30-day education pilot: Show the Receipts
Choose one unit to focus on.
Have students write their first draft without using AI.
After the first draft, students can use AI for help, but they need to explain how it helped. All feedback should describe what was changed and why. Each week, spend 10 minutes reviewing a few student examples with the class. Remind students that saying "The AI said so" is not an acceptable explanation.
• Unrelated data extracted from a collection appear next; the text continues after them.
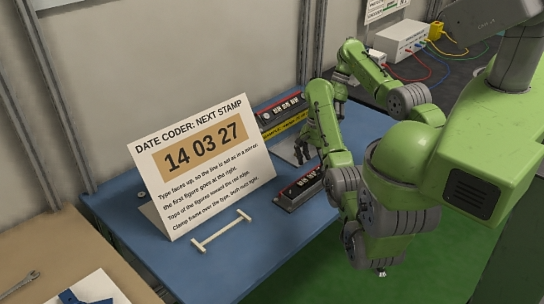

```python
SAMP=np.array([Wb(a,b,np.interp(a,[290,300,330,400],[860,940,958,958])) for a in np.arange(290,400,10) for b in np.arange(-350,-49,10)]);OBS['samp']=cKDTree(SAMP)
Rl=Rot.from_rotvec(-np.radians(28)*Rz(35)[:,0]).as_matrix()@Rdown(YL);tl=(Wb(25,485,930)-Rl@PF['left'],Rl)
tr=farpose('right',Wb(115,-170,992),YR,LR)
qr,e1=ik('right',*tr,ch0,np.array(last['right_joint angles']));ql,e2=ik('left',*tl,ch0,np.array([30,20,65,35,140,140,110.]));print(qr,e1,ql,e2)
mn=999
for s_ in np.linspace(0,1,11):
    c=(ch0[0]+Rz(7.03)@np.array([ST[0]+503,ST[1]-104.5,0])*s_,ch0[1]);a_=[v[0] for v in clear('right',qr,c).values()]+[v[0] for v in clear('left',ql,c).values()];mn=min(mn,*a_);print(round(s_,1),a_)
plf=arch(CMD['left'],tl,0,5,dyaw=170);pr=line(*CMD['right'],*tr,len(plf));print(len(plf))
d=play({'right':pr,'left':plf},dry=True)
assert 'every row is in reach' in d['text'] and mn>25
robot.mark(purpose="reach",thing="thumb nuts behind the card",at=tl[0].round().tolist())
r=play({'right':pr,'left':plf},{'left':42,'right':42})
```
Focus on whether students are applying what they learn, not just finishing the work. Check for fewer repeated mistakes and clearer explanations in their next assignment.
In LegalTech or regulated settings, what is your playbook move that gets legal, security, and product to say yes to an AI deployment?
Legal teams often push back on AI projects, and for good reason. AI can make mistakes, which naturally makes lawyers cautious.
We build trust by making AI less mysterious. Instead of treating it like magic, we share our sources and explain our reasoning. We involve people at every step and clearly state when the tool should not be used. When legal teams see that we plan for mistakes instead of ignoring them, the discussion shifts.
Looking ahead, what hiring or team practice helps you separate real AI practitioners from tool tourists while keeping the process fair?
AI has changed hiring in a way that is both helpful and somewhat risky: it makes the front end faster, but it can also filter out strong candidates for the wrong reasons.
Thanks for sharing your knowledge and expertise. Is there anything else you'd like to add?
Every decade seems to offer a new promise of certainty. We saw it with the web, big data, the cloud, and now with AI.
The pattern keeps repeating. This time, the potential benefits are real, but they come with conditions. Recent research connected to MIT on GenAI pilots shows that most projects do not achieve measurable results. The main challenges are integration, trust, and discipline, rather than the model itself.